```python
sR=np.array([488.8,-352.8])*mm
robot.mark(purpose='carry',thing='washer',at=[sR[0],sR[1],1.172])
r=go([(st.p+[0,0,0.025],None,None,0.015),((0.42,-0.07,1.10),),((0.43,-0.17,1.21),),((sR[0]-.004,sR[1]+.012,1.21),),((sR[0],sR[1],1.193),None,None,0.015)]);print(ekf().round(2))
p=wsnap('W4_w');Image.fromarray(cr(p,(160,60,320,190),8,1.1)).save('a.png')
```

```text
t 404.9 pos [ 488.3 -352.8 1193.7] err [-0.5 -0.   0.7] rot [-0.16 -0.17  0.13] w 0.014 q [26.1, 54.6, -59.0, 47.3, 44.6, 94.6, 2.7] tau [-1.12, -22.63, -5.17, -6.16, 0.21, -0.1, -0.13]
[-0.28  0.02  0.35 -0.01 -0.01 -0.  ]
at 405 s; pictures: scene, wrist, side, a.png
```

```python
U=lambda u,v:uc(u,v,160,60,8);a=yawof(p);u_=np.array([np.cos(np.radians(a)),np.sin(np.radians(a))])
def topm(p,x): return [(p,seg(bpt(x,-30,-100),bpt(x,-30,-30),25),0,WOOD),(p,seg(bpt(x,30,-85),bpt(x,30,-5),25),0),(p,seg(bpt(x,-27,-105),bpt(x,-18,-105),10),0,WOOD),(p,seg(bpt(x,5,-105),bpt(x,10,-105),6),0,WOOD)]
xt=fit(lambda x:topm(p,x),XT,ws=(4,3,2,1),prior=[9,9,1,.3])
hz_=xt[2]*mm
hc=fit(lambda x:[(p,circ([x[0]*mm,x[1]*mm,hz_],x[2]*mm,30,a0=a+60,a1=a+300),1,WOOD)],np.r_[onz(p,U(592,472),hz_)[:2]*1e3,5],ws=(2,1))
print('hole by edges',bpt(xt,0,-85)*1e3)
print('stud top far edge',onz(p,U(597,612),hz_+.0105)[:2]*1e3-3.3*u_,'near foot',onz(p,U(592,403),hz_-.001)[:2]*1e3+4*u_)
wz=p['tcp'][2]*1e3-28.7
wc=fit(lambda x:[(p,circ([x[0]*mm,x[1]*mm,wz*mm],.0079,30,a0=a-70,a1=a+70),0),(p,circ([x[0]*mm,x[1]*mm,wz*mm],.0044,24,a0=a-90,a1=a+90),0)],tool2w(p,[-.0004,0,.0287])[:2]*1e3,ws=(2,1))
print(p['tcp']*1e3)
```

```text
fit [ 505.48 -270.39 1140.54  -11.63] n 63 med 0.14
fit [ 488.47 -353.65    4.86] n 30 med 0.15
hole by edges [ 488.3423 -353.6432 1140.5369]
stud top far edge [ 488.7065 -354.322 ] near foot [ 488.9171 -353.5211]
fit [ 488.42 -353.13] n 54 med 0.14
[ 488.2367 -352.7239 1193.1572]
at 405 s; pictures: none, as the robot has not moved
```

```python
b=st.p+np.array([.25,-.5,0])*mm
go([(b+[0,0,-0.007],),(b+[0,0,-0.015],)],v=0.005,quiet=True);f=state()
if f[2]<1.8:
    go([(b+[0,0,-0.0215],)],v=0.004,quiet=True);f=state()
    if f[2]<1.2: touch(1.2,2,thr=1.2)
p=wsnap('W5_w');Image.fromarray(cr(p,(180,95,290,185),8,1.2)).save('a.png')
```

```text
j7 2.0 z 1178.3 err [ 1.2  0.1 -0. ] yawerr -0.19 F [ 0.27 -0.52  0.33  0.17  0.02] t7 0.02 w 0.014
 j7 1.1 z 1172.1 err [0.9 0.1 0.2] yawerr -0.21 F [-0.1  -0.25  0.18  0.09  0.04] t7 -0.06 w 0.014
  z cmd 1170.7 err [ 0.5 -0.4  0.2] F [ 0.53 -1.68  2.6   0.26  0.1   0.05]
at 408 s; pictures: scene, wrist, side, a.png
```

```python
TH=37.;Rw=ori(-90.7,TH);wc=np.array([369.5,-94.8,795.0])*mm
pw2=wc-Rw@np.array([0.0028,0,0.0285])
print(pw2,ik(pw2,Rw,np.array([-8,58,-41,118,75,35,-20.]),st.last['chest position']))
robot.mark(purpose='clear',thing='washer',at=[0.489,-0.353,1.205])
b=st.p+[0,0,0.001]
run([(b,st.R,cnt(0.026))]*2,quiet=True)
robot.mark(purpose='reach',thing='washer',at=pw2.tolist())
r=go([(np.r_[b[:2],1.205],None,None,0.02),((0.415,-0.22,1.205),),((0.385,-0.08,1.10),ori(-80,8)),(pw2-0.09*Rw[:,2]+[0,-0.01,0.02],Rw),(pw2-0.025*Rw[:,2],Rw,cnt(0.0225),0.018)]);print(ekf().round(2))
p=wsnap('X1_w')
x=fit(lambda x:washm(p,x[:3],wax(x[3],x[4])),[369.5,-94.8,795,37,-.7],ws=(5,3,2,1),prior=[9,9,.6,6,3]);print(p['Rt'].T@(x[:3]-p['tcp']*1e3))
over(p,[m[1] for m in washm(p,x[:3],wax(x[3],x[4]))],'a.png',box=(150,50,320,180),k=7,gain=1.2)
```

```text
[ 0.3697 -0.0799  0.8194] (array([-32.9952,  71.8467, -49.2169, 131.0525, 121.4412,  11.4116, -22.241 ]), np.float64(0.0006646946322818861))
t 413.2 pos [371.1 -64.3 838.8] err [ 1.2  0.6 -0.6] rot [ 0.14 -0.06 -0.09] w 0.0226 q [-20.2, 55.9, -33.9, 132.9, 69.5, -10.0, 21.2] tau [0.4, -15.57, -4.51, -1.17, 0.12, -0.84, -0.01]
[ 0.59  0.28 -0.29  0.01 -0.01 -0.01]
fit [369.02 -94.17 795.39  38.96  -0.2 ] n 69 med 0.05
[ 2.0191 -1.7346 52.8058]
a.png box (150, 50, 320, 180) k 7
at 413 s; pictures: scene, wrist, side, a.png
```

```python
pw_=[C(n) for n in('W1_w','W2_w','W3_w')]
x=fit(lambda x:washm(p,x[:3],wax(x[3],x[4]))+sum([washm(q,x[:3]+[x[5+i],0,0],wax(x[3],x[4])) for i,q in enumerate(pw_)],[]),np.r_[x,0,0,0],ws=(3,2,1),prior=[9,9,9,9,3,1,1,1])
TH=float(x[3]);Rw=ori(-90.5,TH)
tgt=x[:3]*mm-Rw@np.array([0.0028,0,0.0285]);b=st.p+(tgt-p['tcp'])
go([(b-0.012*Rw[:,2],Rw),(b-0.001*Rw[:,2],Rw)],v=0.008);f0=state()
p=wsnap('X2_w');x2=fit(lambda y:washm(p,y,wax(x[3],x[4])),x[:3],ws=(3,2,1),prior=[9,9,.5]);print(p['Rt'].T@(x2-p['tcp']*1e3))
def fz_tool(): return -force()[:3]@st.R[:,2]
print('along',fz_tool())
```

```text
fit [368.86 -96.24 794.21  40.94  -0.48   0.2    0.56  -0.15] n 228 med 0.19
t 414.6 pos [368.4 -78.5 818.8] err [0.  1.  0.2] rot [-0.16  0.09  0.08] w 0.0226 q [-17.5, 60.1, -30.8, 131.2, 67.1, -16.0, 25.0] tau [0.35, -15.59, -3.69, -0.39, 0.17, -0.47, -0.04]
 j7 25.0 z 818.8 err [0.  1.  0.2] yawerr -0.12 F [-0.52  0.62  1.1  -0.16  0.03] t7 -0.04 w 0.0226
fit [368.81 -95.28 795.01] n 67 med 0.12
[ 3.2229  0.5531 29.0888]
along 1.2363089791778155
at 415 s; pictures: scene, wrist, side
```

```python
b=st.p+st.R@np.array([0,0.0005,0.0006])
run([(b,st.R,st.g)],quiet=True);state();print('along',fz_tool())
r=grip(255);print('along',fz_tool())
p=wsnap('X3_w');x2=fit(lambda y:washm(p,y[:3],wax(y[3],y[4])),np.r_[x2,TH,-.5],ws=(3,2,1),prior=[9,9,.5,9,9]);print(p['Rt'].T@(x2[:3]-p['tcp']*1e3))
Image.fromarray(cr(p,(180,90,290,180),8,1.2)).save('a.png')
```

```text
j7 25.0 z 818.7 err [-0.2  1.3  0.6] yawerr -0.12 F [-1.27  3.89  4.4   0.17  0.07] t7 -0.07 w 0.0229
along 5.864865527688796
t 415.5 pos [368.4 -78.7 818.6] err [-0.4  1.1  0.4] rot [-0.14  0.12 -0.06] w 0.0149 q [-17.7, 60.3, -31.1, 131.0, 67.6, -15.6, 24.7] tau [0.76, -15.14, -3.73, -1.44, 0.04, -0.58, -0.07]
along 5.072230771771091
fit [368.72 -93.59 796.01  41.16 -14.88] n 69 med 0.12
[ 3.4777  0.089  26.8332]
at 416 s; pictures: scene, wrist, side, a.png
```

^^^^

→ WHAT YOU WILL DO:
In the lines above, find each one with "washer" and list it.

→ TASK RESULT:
robot.mark(purpose='carry',thing='washer',at=[sR[0],sR[1],1.172])
robot.mark(purpose='clear',thing='washer',at=[0.489,-0.353,1.205])
robot.mark(purpose='reach',thing='washer',at=pw2.tolist())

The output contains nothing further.